Protesters Block HQ Of Russian Web Watchdog; Rozcomnadzor Gets A Taste Of Its Own Medicine

Internet users in Russia are becoming increasingly impatient with every passing day. Russia’s internet watchdog Rozcomnadzor apparently is going overboard and has started to block some of the innocent websites. Every week, net users in Russia see scores of new websites getting added to the list of blocked sites and the number continues to grow each week. Pirate websites, anonymous and proxy services, inappropriate websites – all fall under the radar of Rozcomnadzor and face strict action, including permanent blocking. The internet watchdog, however, got a taste of its own medicine when protesters physically blocked access to its headquarters.

image source: torrentfreak

Protesters block HQ of Russian web watchdog Rozcomnadzor

Frustrated internet users and activists from ‘Civil Petersburg’ and ‘Open Russia’ movements decided to give Rozcomnadzor a taste of its own medicine by blocking the entrance to its offices. The activists gathered outside the entrance and built a barricade constructed from boxes labeled ‘Blocked Citizens of Russia’.

Netizens in Russia are miffed with the fact that Rozcomnadzor has gone overboard and blocked access to some of the country’s largest sites – Yandex.ru, Google.ru and the popular Telegram messaging app.
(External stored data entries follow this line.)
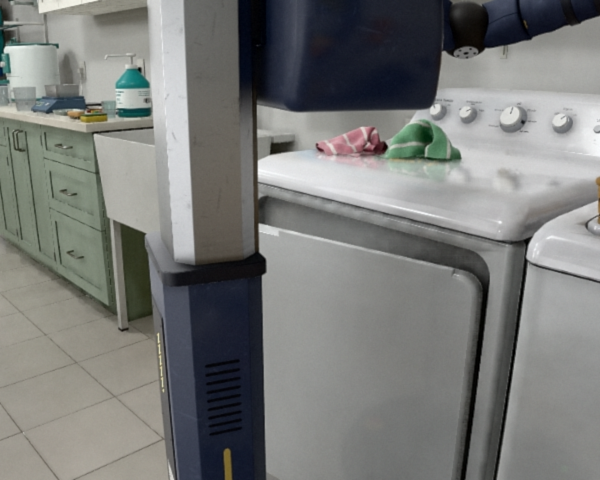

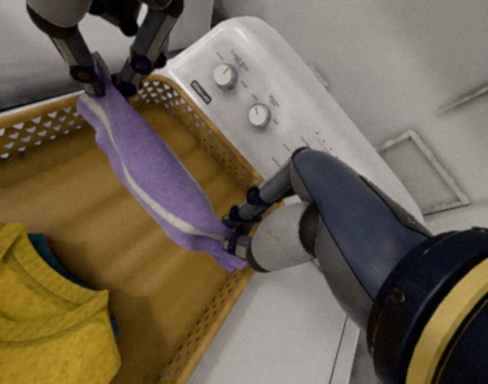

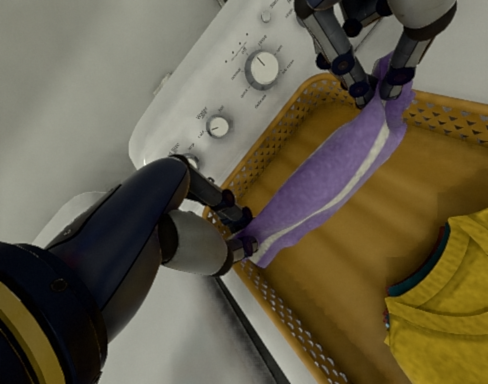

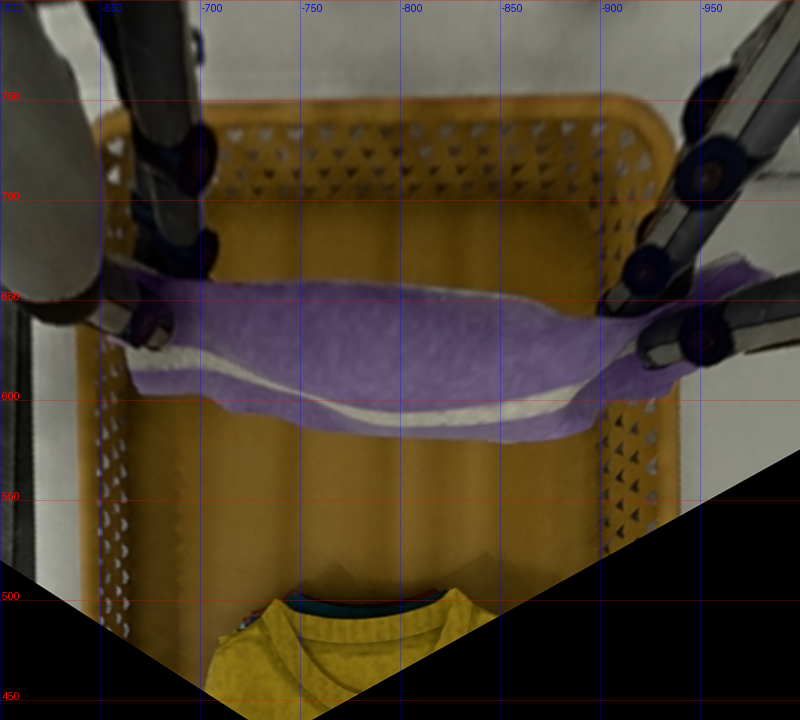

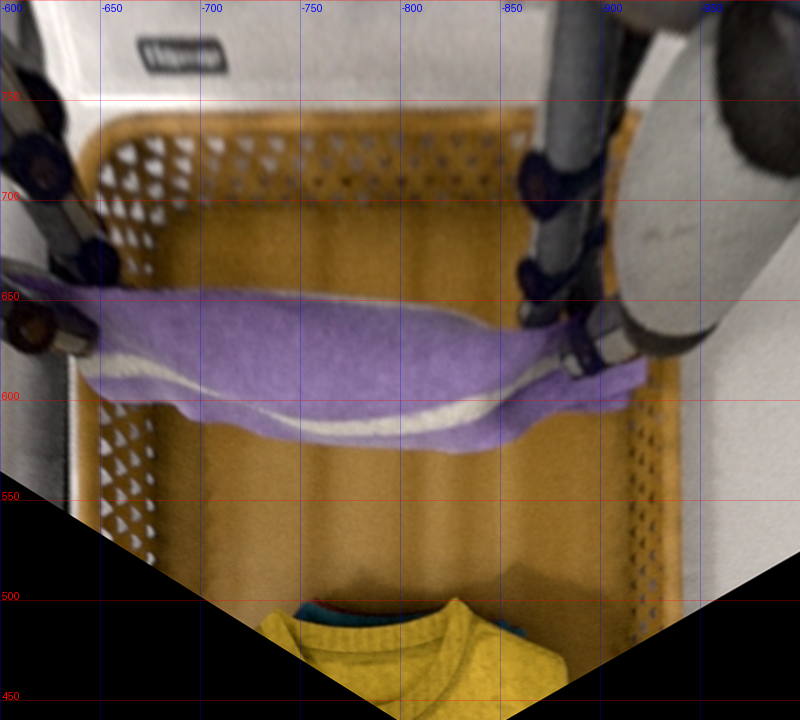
Although the watchdog – which later removed Google.ru from the list of blocked sites – provided explanation as to why it blocked access to Google.ru, netizens are questioning as to why it was blocked in the first place.

Several activists feel that freedom of information is one of the basic values of a society and that it shouldn’t be restricted. Those who try to attack such basic values should be blocked from society, say the activists.

Freedom of information, like freedom of expression, are the basic values of our society. Those who try to attack them, must themselves be ‘blocked’ from society.

After large-scale protests from netizens, it looks like Roskomnadzor has now issued guidelines to ISPs, outlining framework which forces them to think beyond IP address and domain name blocking and asks them to consider using Deep Packet Inspection to ensure innocent websites aren’t affected.